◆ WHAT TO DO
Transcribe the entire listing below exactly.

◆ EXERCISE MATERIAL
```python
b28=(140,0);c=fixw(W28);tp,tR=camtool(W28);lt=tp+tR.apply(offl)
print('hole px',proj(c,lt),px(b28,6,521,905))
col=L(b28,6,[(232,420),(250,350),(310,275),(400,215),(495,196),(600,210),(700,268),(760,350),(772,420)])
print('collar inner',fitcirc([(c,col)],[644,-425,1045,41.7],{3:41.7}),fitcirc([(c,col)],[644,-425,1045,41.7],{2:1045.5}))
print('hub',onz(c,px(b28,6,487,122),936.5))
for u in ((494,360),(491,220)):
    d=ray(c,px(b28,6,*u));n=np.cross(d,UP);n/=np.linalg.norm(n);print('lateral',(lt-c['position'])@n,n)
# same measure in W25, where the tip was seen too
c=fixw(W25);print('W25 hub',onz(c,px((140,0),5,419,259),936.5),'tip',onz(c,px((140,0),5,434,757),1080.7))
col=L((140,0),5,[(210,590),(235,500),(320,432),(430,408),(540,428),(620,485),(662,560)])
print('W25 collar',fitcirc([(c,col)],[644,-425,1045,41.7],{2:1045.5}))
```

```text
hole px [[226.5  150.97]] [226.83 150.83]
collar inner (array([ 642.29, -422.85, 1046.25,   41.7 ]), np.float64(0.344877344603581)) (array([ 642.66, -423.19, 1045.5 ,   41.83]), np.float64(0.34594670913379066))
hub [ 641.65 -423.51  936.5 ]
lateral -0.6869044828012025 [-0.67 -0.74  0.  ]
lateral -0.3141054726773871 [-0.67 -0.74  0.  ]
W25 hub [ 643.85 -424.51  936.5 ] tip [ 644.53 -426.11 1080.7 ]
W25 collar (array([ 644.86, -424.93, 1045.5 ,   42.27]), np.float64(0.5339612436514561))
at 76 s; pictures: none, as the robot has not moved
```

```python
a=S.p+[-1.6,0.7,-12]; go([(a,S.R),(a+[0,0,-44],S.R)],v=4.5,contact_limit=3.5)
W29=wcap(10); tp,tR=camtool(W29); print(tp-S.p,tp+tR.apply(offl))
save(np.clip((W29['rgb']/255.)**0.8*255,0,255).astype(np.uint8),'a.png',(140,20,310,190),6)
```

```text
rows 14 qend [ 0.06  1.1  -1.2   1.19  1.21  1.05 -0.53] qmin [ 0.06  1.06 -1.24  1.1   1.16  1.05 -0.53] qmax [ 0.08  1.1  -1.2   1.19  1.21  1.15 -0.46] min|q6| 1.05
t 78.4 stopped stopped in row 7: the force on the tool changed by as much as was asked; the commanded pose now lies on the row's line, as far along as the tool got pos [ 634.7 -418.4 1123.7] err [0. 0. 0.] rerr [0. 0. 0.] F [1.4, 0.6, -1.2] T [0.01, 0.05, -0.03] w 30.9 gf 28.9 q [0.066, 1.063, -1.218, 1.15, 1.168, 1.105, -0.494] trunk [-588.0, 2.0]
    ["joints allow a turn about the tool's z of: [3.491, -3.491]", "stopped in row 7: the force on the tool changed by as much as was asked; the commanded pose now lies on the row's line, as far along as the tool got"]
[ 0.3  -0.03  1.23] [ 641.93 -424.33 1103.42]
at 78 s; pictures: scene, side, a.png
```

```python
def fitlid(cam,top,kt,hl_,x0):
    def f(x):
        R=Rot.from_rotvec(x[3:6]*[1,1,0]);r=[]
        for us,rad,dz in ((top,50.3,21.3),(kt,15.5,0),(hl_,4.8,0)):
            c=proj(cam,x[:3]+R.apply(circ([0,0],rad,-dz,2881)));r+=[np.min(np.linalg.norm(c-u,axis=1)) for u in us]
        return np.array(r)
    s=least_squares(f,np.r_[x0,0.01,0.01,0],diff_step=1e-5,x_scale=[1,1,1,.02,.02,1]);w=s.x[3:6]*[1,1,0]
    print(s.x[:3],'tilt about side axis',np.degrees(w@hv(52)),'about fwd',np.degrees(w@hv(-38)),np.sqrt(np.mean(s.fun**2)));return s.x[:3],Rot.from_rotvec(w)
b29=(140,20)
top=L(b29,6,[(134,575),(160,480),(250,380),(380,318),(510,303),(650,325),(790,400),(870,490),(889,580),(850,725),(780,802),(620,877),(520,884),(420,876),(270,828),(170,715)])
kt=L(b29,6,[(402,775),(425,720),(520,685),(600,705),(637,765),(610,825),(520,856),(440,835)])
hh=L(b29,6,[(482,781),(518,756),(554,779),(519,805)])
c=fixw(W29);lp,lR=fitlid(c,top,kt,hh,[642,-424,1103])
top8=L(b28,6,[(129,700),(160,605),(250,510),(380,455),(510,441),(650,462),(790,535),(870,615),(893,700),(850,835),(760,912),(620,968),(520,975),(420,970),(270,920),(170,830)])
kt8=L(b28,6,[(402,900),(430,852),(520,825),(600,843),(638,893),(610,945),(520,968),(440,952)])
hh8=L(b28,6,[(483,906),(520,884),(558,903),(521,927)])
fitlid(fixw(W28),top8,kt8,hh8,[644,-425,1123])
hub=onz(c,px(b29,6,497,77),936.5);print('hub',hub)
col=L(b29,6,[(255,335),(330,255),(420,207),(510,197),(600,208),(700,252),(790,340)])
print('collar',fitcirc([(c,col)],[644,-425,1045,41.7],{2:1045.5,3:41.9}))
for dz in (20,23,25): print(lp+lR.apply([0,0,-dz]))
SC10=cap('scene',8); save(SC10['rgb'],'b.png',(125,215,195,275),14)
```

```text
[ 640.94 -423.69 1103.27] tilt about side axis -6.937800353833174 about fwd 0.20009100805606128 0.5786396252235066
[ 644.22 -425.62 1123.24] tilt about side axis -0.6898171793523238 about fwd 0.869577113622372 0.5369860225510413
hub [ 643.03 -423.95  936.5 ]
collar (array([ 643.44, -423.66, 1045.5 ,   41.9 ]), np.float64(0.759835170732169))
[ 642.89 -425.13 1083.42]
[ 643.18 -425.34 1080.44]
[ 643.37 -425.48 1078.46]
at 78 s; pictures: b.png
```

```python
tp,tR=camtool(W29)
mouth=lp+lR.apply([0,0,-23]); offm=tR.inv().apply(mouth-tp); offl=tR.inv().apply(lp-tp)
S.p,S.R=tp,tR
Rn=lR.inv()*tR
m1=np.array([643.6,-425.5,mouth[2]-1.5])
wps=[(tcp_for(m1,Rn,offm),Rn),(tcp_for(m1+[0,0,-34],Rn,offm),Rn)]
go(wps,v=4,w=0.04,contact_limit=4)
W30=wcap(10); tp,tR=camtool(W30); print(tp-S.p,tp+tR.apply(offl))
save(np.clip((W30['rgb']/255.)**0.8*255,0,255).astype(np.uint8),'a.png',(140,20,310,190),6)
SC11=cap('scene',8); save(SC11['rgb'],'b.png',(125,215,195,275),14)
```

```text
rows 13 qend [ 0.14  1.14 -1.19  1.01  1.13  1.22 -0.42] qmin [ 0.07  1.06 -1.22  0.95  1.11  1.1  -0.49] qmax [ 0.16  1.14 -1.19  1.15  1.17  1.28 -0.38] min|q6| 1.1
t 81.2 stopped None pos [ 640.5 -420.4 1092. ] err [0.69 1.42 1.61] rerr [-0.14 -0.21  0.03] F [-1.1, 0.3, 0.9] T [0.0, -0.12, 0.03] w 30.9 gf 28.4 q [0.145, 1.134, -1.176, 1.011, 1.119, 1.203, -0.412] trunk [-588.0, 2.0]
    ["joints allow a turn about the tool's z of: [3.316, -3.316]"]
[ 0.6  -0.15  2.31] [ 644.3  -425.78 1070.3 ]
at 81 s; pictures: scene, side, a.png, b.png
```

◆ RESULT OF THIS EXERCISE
```python
b28=(140,0);c=fixw(W28);tp,tR=camtool(W28);lt=tp+tR.apply(offl)
print('hole px',proj(c,lt),px(b28,6,521,905))
col=L(b28,6,[(232,420),(250,350),(310,275),(400,215),(495,196),(600,210),(700,268),(760,350),(772,420)])
print('collar inner',fitcirc([(c,col)],[644,-425,1045,41.7],{3:41.7}),fitcirc([(c,col)],[644,-425,1045,41.7],{2:1045.5}))
print('hub',onz(c,px(b28,6,487,122),936.5))
for u in ((494,360),(491,220)):
    d=ray(c,px(b28,6,*u));n=np.cross(d,UP);n/=np.linalg.norm(n);print('lateral',(lt-c['position'])@n,n)
# same measure in W25, where the tip was seen too
c=fixw(W25);print('W25 hub',onz(c,px((140,0),5,419,259),936.5),'tip',onz(c,px((140,0),5,434,757),1080.7))
col=L((140,0),5,[(210,590),(235,500),(320,432),(430,408),(540,428),(620,485),(662,560)])
print('W25 collar',fitcirc([(c,col)],[644,-425,1045,41.7],{2:1045.5}))
```

```text
hole px [[226.5  150.97]] [226.83 150.83]
collar inner (array([ 642.29, -422.85, 1046.25,   41.7 ]), np.float64(0.344877344603581)) (array([ 642.66, -423.19, 1045.5 ,   41.83]), np.float64(0.34594670913379066))
hub [ 641.65 -423.51  936.5 ]
lateral -0.6869044828012025 [-0.67 -0.74  0.  ]
lateral -0.3141054726773871 [-0.67 -0.74  0.  ]
W25 hub [ 643.85 -424.51  936.5 ] tip [ 644.53 -426.11 1080.7 ]
W25 collar (array([ 644.86, -424.93, 1045.5 ,   42.27]), np.float64(0.5339612436514561))
at 76 s; pictures: none, as the robot has not moved
```

```python
a=S.p+[-1.6,0.7,-12]; go([(a,S.R),(a+[0,0,-44],S.R)],v=4.5,contact_limit=3.5)
W29=wcap(10); tp,tR=camtool(W29); print(tp-S.p,tp+tR.apply(offl))
save(np.clip((W29['rgb']/255.)**0.8*255,0,255).astype(np.uint8),'a.png',(140,20,310,190),6)
```

```text
rows 14 qend [ 0.06  1.1  -1.2   1.19  1.21  1.05 -0.53] qmin [ 0.06  1.06 -1.24  1.1   1.16  1.05 -0.53] qmax [ 0.08  1.1  -1.2   1.19  1.21  1.15 -0.46] min|q6| 1.05
t 78.4 stopped stopped in row 7: the force on the tool changed by as much as was asked; the commanded pose now lies on the row's line, as far along as the tool got pos [ 634.7 -418.4 1123.7] err [0. 0. 0.] rerr [0. 0. 0.] F [1.4, 0.6, -1.2] T [0.01, 0.05, -0.03] w 30.9 gf 28.9 q [0.066, 1.063, -1.218, 1.15, 1.168, 1.105, -0.494] trunk [-588.0, 2.0]
    ["joints allow a turn about the tool's z of: [3.491, -3.491]", "stopped in row 7: the force on the tool changed by as much as was asked; the commanded pose now lies on the row's line, as far along as the tool got"]
[ 0.3  -0.03  1.23] [ 641.93 -424.33 1103.42]
at 78 s; pictures: scene, side, a.png
```

```python
def fitlid(cam,top,kt,hl_,x0):
    def f(x):
        R=Rot.from_rotvec(x[3:6]*[1,1,0]);r=[]
        for us,rad,dz in ((top,50.3,21.3),(kt,15.5,0),(hl_,4.8,0)):
            c=proj(cam,x[:3]+R.apply(circ([0,0],rad,-dz,2881)));r+=[np.min(np.linalg.norm(c-u,axis=1)) for u in us]
        return np.array(r)
    s=least_squares(f,np.r_[x0,0.01,0.01,0],diff_step=1e-5,x_scale=[1,1,1,.02,.02,1]);w=s.x[3:6]*[1,1,0]
    print(s.x[:3],'tilt about side axis',np.degrees(w@hv(52)),'about fwd',np.degrees(w@hv(-38)),np.sqrt(np.mean(s.fun**2)));return s.x[:3],Rot.from_rotvec(w)
b29=(140,20)
top=L(b29,6,[(134,575),(160,480),(250,380),(380,318),(510,303),(650,325),(790,400),(870,490),(889,580),(850,725),(780,802),(620,877),(520,884),(420,876),(270,828),(170,715)])
kt=L(b29,6,[(402,775),(425,720),(520,685),(600,705),(637,765),(610,825),(520,856),(440,835)])
hh=L(b29,6,[(482,781),(518,756),(554,779),(519,805)])
c=fixw(W29);lp,lR=fitlid(c,top,kt,hh,[642,-424,1103])
top8=L(b28,6,[(129,700),(160,605),(250,510),(380,455),(510,441),(650,462),(790,535),(870,615),(893,700),(850,835),(760,912),(620,968),(520,975),(420,970),(270,920),(170,830)])
kt8=L(b28,6,[(402,900),(430,852),(520,825),(600,843),(638,893),(610,945),(520,968),(440,952)])
hh8=L(b28,6,[(483,906),(520,884),(558,903),(521,927)])
fitlid(fixw(W28),top8,kt8,hh8,[644,-425,1123])
hub=onz(c,px(b29,6,497,77),936.5);print('hub',hub)
col=L(b29,6,[(255,335),(330,255),(420,207),(510,197),(600,208),(700,252),(790,340)])
print('collar',fitcirc([(c,col)],[644,-425,1045,41.7],{2:1045.5,3:41.9}))
for dz in (20,23,25): print(lp+lR.apply([0,0,-dz]))
SC10=cap('scene',8); save(SC10['rgb'],'b.png',(125,215,195,275),14)
```

```text
[ 640.94 -423.69 1103.27] tilt about side axis -6.937800353833174 about fwd 0.20009100805606128 0.5786396252235066
[ 644.22 -425.62 1123.24] tilt about side axis -0.6898171793523238 about fwd 0.869577113622372 0.5369860225510413
hub [ 643.03 -423.95  936.5 ]
collar (array([ 643.44, -423.66, 1045.5 ,   41.9 ]), np.float64(0.759835170732169))
[ 642.89 -425.13 1083.42]
[ 643.18 -425.34 1080.44]
[ 643.37 -425.48 1078.46]
at 78 s; pictures: b.png
```

```python
tp,tR=camtool(W29)
mouth=lp+lR.apply([0,0,-23]); offm=tR.inv().apply(mouth-tp); offl=tR.inv().apply(lp-tp)
S.p,S.R=tp,tR
Rn=lR.inv()*tR
m1=np.array([643.6,-425.5,mouth[2]-1.5])
wps=[(tcp_for(m1,Rn,offm),Rn),(tcp_for(m1+[0,0,-34],Rn,offm),Rn)]
go(wps,v=4,w=0.04,contact_limit=4)
W30=wcap(10); tp,tR=camtool(W30); print(tp-S.p,tp+tR.apply(offl))
save(np.clip((W30['rgb']/255.)**0.8*255,0,255).astype(np.uint8),'a.png',(140,20,310,190),6)
SC11=cap('scene',8); save(SC11['rgb'],'b.png',(125,215,195,275),14)
```

```text
rows 13 qend [ 0.14  1.14 -1.19  1.01  1.13  1.22 -0.42] qmin [ 0.07  1.06 -1.22  0.95  1.11  1.1  -0.49] qmax [ 0.16  1.14 -1.19  1.15  1.17  1.28 -0.38] min|q6| 1.1
t 81.2 stopped None pos [ 640.5 -420.4 1092. ] err [0.69 1.42 1.61] rerr [-0.14 -0.21  0.03] F [-1.1, 0.3, 0.9] T [0.0, -0.12, 0.03] w 30.9 gf 28.4 q [0.145, 1.134, -1.176, 1.011, 1.119, 1.203, -0.412] trunk [-588.0, 2.0]
    ["joints allow a turn about the tool's z of: [3.316, -3.316]"]
[ 0.6  -0.15  2.31] [ 644.3  -425.78 1070.3 ]
at 81 s; pictures: scene, side, a.png, b.png
```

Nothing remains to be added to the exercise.